Population genomics of Puccinia graminis f.sp. tritici highlights the role of admixture in the origin of virulent wheat rust races

Authors: GUO, YUANWEN - Kansas State University; BETZEN, BLISS - Kansas State University; SALCEDO, ANDRES - Kansas State University; HE, FEI - Kansas State University; Bowden, Robert; Fellers, John; Jordan, Katherine; AKHUNOVA, ALINA - Kansas State University; Rouse, Matthew; SZABO, LES - Retired ARS Employee; AKHUNOV, EDUARD - Kansas State University

Submitted to: Nature Communications
Publication Type: Peer Reviewed Journal
Publication Acceptance Date: 10/12/2022
Publication Date: 10/21/2022
Citation: Guo, Y., Betzen, B., Salcedo, A., He, F., Bowden, R.L., Fellers, J.P., Jordan, K., Akhunova, A., Rouse, M.N., Szabo, L., Akhunov, E. 2022. Population genomics of Puccinia graminis f.sp. tritici highlights the role of admixture in the origin of virulent wheat rust races.

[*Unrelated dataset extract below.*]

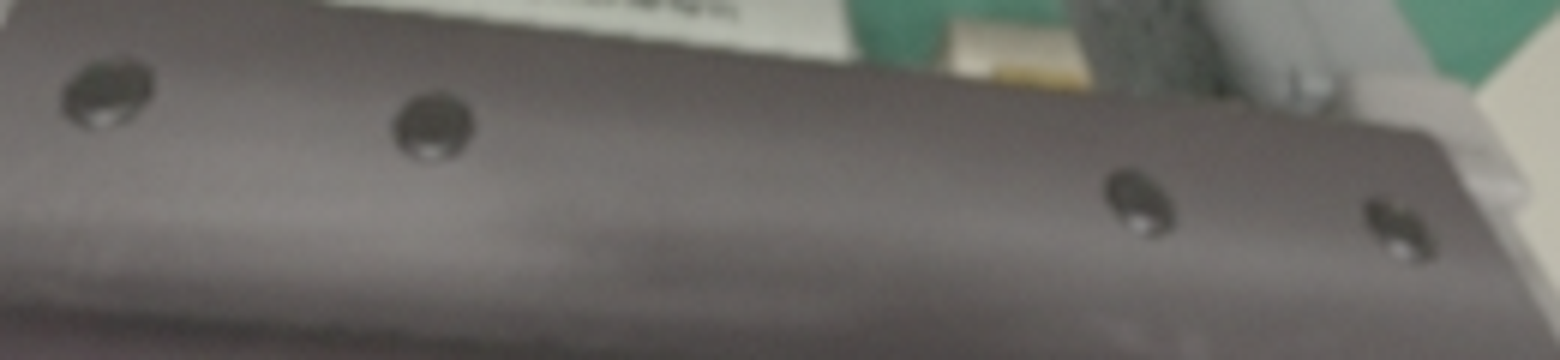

Nature Communications. https://doi.org/10.1038/s41467-022-34050-w.
DOI: https://doi.org/10.1038/s41467-022-34050-w

Interpretive Summary: One of the most significant diseases that threatens global wheat production is stem rust, caused by the fungus Puccinia graminis f. sp. tritici. For decades, plant breeders have used disease resistance genes to combat the fungus and have been largely successful. However, new virulent races have recently emerged in eastern Africa and southern Europe that overcome most of the resistance genes used in international wheat varieties. The origin of the new virulent strains has been unclear. Previous genetic diversity studies identified several groups or clades of the stem rust fungus. In this study, we identified 12 major clades or subclades. We showed that members of 7 out of the 12 groups appear to have arisen by sexual or asexual recombination between distinct ancestral populations. These population admixture events appear to play a role in the origin of new highly virulent races. Understanding how new virulent races evolve may lead to better strategies for breeding for more durable resistance.

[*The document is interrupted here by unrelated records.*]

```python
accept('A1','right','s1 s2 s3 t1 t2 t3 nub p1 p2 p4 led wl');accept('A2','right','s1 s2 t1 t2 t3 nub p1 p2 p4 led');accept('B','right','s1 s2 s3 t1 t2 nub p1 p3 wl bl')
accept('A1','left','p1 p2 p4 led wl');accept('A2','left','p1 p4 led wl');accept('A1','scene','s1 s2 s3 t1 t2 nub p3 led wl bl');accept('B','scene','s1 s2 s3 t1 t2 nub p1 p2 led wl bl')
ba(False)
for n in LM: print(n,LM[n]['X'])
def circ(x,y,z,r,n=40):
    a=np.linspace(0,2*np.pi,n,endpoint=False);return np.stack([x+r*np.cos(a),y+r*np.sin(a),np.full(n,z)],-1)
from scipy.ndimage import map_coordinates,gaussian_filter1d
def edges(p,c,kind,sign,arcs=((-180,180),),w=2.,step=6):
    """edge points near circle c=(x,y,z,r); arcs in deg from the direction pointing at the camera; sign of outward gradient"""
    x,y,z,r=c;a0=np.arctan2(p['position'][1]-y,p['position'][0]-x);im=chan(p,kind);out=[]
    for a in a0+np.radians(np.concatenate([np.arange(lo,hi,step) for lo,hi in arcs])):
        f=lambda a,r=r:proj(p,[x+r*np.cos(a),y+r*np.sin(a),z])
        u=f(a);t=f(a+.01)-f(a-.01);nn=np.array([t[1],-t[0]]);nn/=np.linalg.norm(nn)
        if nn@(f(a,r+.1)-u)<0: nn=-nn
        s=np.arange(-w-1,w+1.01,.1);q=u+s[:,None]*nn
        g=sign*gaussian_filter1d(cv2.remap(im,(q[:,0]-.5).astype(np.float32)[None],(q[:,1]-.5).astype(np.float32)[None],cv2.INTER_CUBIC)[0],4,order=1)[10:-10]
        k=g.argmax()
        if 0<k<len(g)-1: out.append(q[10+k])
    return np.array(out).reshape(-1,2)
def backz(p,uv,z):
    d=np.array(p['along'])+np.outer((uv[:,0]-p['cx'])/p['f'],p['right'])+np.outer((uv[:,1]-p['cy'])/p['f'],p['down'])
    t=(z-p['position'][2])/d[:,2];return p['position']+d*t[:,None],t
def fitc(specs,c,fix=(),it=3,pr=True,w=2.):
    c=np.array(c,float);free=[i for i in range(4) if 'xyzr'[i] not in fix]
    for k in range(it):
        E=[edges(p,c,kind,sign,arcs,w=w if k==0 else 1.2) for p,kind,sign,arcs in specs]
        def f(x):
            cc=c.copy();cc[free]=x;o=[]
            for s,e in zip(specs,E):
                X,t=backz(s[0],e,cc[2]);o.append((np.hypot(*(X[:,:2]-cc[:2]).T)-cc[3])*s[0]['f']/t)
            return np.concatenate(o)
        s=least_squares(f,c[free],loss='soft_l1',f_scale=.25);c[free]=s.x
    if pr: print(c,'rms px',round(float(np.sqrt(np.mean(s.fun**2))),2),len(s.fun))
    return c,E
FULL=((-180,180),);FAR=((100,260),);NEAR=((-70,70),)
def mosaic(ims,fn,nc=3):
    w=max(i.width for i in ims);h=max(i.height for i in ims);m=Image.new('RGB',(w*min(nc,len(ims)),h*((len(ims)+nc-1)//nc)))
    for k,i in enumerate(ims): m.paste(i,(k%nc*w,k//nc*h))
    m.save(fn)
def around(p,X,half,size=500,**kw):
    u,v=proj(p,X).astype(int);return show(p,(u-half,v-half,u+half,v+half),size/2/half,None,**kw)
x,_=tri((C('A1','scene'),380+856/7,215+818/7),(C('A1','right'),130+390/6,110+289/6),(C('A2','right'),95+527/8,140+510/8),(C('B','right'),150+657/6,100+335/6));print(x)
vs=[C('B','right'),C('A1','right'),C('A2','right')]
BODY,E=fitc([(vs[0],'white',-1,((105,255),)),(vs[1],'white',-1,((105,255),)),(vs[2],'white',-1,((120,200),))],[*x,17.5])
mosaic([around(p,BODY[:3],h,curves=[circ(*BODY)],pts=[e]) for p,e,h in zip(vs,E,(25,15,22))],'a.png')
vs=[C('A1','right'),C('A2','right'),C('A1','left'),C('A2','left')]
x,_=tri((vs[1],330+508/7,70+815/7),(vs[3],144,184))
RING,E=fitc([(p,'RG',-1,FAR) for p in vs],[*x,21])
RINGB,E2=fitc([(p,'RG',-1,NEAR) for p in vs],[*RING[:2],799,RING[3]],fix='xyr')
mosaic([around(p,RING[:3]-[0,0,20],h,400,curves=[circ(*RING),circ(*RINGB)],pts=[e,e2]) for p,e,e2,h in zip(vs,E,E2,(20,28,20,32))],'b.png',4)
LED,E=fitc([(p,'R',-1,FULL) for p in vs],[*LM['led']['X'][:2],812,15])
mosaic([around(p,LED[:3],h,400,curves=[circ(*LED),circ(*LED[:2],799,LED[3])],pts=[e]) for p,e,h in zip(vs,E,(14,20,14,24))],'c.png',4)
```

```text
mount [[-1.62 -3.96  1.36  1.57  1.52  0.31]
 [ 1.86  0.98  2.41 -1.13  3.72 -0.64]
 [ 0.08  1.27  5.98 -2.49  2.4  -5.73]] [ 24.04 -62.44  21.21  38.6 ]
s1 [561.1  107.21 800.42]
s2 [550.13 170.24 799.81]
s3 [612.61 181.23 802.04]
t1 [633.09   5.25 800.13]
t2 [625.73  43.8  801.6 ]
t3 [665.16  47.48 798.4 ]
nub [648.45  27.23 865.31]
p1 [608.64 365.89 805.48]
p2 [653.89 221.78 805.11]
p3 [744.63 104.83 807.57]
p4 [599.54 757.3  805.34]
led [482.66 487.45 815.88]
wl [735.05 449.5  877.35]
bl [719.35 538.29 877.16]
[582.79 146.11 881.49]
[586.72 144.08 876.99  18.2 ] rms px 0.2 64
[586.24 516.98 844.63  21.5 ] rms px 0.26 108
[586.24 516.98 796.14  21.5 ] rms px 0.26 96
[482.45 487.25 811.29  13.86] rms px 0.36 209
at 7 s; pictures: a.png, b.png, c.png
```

Technical Abstract: Puccinia graminis f.sp. tritici (Pgt) causes stem rust disease in wheat that can result in severe yield losses. The factors driving the evolution of its virulence and adaptation remain poorly characterized. We utilize a long-read sequencing to develop a haplotype-resolved genome assembly of a US isolate of Pgt. Using haplotype-resolved Pgt assemblies as a reference, we characterize the structural variants (SVs) and single nucleotide polymorphisms in a diverse panel of Pgt isolates. SVs impact the repertoire of predicted effectors, secreted proteins involved in host-pathogen interaction, and show evidence of selection suggestive of their involvement in adaptation. By analyzing global and local genomic ancestry we demonstrate that the origin of 7 out of 12 Pgt clades is linked with either somatic hybridization or sexual recombination between the diverged donor populations. Our study shows that SVs and past admixture events appear to play an important role in broadening Pgt virulence and the origin of highly virulent races and creates a resource for detecting avirulence factors that might be exploited to prevent future epidemic outbreaks.